'Fool's errand' is kinda right - color is a mess still.
But there's a few things you can do.
Keep it as simple as possible - make sure your apps are set to be all the same via Bridge - choose edit/creative suite color settings. I use north american web/internet. This is sRGB - which if you keep everything in this mode - it's kinda no muss no fuss.
In ae - if you're rendering out h264/ or Prores etc. (mp4/mov) I've found you'll experience awful gamma/saturation shifts unless you go to project settings - enable working space set to srgb and check 'Match Legacy AE Quicktime Gamma Adjustments". Then your renders should match your comp view pretty dang close.
Pretty much everything you use will assume sRGB so I've found it's good to just keep everything in that mode.
The gamma differences, I'm sure can play a part but if I get a still that suits him, then gamma is no longer a player. So, whatever it looks like on his end should still look that way whether I render 1 frame or 4000. I mean if I rendered a white frame and sent to him and he saw black but was happy with black, then every white frame I send, should be black to him. lol If that makes any sense. :)
So, I'm just trying to ensure that the single frame example reflects the rest. And just to further clarify, I am also seeing the difference myself between a still and a video that I render.
I rendered a still that had the perfect greenish hue that he wanted then I rendered full video and the greens were several notches up.
But I will fiddle with it more tonight and see if the DNX codec helps or maybe I go to the extreme and try and press the greens to a lesser degree so that it looks good on render.

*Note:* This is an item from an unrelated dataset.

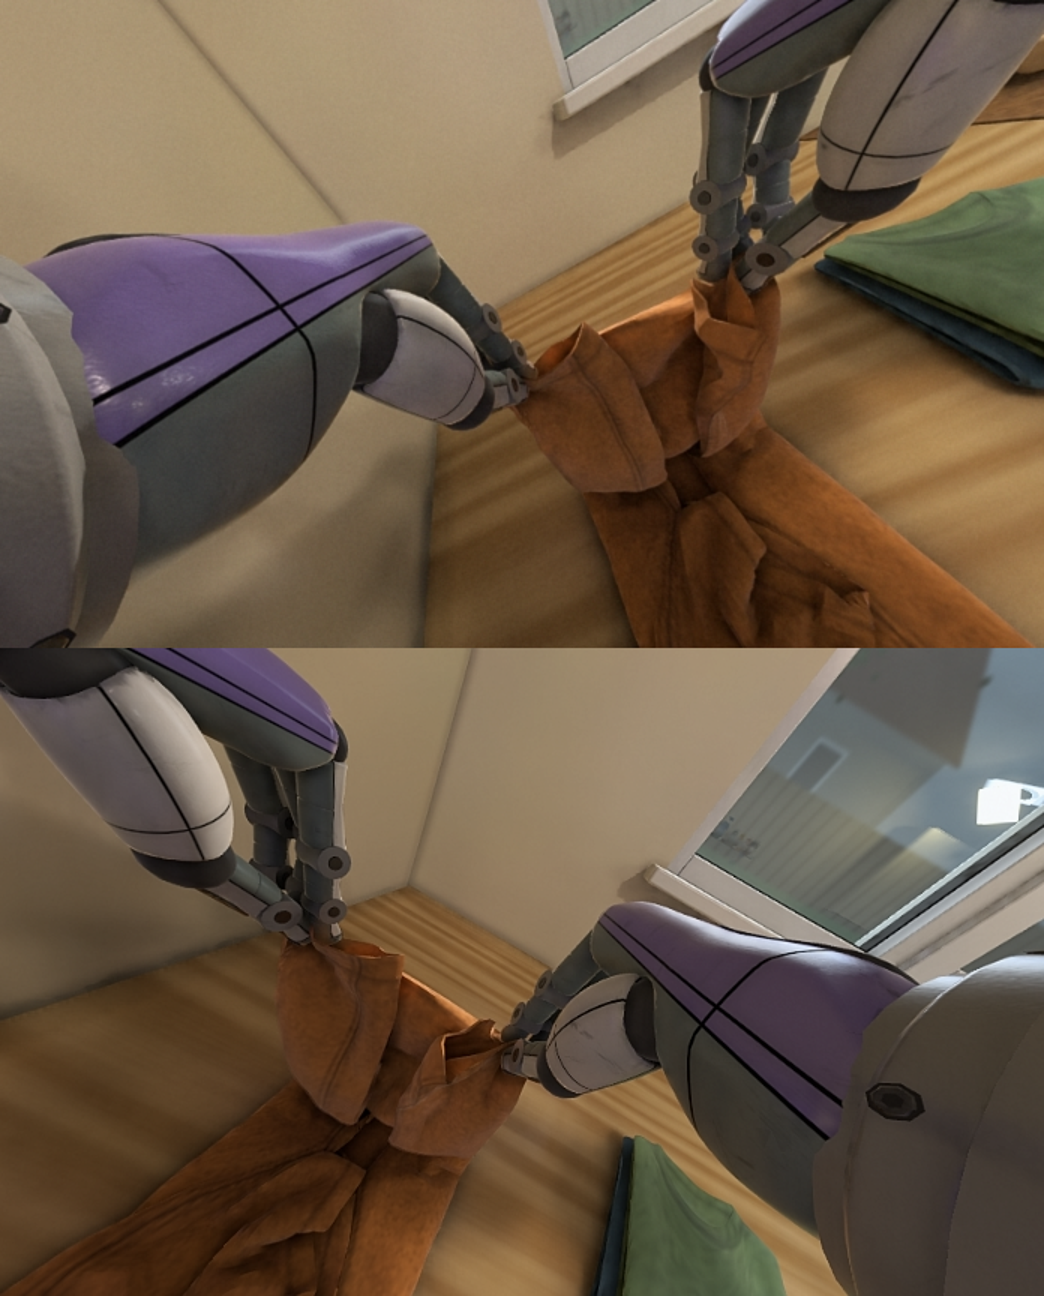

I've had good luck with ProRes to x264 through Episode Pro when played back on my own system. But the minute you send it anywhere else forget about it.
James
On Jul 9, 2013, at 10:41 AM, Teddy Gage wrote:
try out the free avid dnx codec package, it includes a 4444 lossless codec that has worked well for me in the past
like Steve said though, unless you have a $5,000 monitor and a $3,000 calibrator for every monitor good luck ever achieving this.
at a minimum you'd need a quadro that supports 10bit color output and a monitor that supports it
and the codec is going to do all kinds of hell, not to mention codec -> vimeo servers compression (they do their own compression server-side) it will be nearly impossible to maintain that exact color. I do seem to think mp4 has better color support than h264 but the temporal compression is pretty bad, so it's a trade-off
I'm working a project where the person has an eye for color like you wouldn't believe and any slight change in color after render is presenting a problem for me.
What are the best AE render settings to maintain color from my AE CS6 project? I'm spending an enormous amount of time rendering so I need this to work right.
In one shot, my greens seem to have jumped up a few notches in the rendered file.
And just some additional info. The plan is to render out the files from AE, then take in to Adobe Premiere to render out an HD file suitable for Vimeo.